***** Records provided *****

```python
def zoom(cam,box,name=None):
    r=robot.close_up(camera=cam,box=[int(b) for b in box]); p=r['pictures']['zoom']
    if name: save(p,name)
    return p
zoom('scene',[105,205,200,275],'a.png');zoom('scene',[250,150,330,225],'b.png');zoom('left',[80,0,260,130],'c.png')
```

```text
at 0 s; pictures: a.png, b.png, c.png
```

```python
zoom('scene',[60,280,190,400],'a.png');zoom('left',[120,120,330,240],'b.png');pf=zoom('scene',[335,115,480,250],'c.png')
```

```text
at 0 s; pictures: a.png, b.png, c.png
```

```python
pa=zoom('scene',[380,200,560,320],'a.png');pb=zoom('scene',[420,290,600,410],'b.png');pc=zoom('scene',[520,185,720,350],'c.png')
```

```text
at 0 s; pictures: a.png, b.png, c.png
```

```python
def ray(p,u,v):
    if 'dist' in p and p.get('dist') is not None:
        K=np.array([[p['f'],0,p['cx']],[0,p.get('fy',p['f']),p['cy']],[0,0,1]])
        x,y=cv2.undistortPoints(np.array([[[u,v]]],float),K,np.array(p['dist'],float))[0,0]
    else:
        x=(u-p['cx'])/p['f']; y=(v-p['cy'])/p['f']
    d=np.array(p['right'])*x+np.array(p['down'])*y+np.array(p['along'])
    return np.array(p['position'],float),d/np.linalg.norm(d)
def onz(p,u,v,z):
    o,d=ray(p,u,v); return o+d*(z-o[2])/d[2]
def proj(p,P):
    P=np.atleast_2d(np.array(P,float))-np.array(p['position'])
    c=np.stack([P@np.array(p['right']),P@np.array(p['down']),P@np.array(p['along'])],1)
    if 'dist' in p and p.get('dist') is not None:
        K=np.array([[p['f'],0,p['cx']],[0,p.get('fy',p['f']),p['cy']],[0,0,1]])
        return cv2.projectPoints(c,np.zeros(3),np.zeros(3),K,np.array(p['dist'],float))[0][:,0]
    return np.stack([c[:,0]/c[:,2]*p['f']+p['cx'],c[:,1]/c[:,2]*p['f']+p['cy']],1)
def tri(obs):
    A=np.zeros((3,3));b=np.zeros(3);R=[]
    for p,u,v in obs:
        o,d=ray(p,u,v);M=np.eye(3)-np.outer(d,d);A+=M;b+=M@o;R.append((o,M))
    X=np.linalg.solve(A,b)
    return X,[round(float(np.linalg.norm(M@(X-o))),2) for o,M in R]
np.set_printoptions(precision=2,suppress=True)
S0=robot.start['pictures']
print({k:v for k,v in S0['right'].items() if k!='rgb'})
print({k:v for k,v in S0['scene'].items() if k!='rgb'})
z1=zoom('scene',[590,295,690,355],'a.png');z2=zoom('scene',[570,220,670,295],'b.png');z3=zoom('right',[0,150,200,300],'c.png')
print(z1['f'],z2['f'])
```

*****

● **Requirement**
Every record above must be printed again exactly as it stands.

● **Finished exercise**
```python
def zoom(cam,box,name=None):
    r=robot.close_up(camera=cam,box=[int(b) for b in box]); p=r['pictures']['zoom']
    if name: save(p,name)
    return p
zoom('scene',[105,205,200,275],'a.png');zoom('scene',[250,150,330,225],'b.png');zoom('left',[80,0,260,130],'c.png')
```

```text
at 0 s; pictures: a.png, b.png, c.png
```

```python
zoom('scene',[60,280,190,400],'a.png');zoom('left',[120,120,330,240],'b.png');pf=zoom('scene',[335,115,480,250],'c.png')
```

```text
at 0 s; pictures: a.png, b.png, c.png
```

```python
pa=zoom('scene',[380,200,560,320],'a.png');pb=zoom('scene',[420,290,600,410],'b.png');pc=zoom('scene',[520,185,720,350],'c.png')
```

```text
at 0 s; pictures: a.png, b.png, c.png
```

```python
def ray(p,u,v):
    if 'dist' in p and p.get('dist') is not None:
        K=np.array([[p['f'],0,p['cx']],[0,p.get('fy',p['f']),p['cy']],[0,0,1]])
        x,y=cv2.undistortPoints(np.array([[[u,v]]],float),K,np.array(p['dist'],float))[0,0]
    else:
        x=(u-p['cx'])/p['f']; y=(v-p['cy'])/p['f']
    d=np.array(p['right'])*x+np.array(p['down'])*y+np.array(p['along'])
    return np.array(p['position'],float),d/np.linalg.norm(d)
def onz(p,u,v,z):
    o,d=ray(p,u,v); return o+d*(z-o[2])/d[2]
def proj(p,P):
    P=np.atleast_2d(np.array(P,float))-np.array(p['position'])
    c=np.stack([P@np.array(p['right']),P@np.array(p['down']),P@np.array(p['along'])],1)
    if 'dist' in p and p.get('dist') is not None:
        K=np.array([[p['f'],0,p['cx']],[0,p.get('fy',p['f']),p['cy']],[0,0,1]])
        return cv2.projectPoints(c,np.zeros(3),np.zeros(3),K,np.array(p['dist'],float))[0][:,0]
    return np.stack([c[:,0]/c[:,2]*p['f']+p['cx'],c[:,1]/c[:,2]*p['f']+p['cy']],1)
def tri(obs):
    A=np.zeros((3,3));b=np.zeros(3);R=[]
    for p,u,v in obs:
        o,d=ray(p,u,v);M=np.eye(3)-np.outer(d,d);A+=M;b+=M@o;R.append((o,M))
    X=np.linalg.solve(A,b)
    return X,[round(float(np.linalg.norm(M@(X-o))),2) for o,M in R]
np.set_printoptions(precision=2,suppress=True)
S0=robot.start['pictures']
print({k:v for k,v in S0['right'].items() if k!='rgb'})
print({k:v for k,v in S0['scene'].items() if k!='rgb'})
z1=zoom('scene',[590,295,690,355],'a.png');z2=zoom('scene',[570,220,670,295],'b.png');z3=zoom('right',[0,150,200,300],'c.png')
print(z1['f'],z2['f'])
```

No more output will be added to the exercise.